3. Precautions in the usage of photon networks

In order to use photon networks correctly and safely, users need to pay attention to the following situations:

  1. The spectrum nodes connected to the photon network nodes need to operate stably . Security of the photon network funds depends on the spectrum, in order to ensure that the data which the photon network node owned is correct, the user can initiate a spectrum node locally, also can connected to a server with stable spectrum node (the server is always synchronized and reliable operation) . If there is a problem with the connected spectrum nodes, the photon node needs to replace the connected spectrum nodes in time.
  2. Photon network nodes need to have a dedicated account. The user needs to create a unique account for the photon network node on the spectrum , and when the photon network node is running, the user does not perform other manual on-chain transactions through the account, otherwise it may lead to some unexpected situations.
  3. The photon network node account needs to have enough SMT. The photon network will not remind the user whether there is enough SMT in the node account, so the user needs to transfer enough SMT to the photon network node account to pay for the transaction cost of the on-chain operation such as opening the channel.
  4. Photon network node local database DB protection. The local state database of the photon network node is located at ~ /.photon. Users should not delete this database or modify the data in the database. It is also recommended to back up the database regularly to ensure the security of the node funds.

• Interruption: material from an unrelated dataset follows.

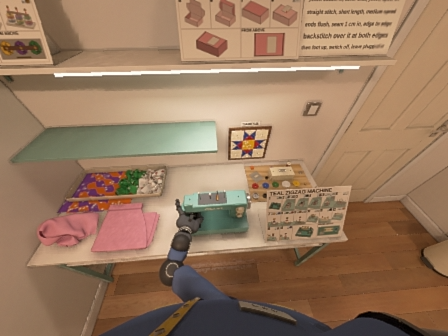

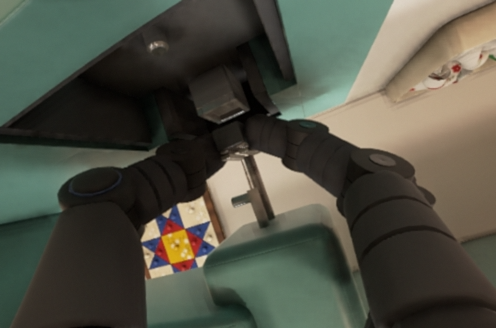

  5. The photon network node can be selected offline or online depending on the purpose. In a photon network, some nodes, such as mobile nodes (for payment requirements only), may choose to delegate evidence to the photon monitoring and go offline; others, such as photon nodes in a meshbox, are used to provide mediated transfer services. Confirm that it is always running . If the photon network node is offline due to an unexpected reason , the user needs to restart the node.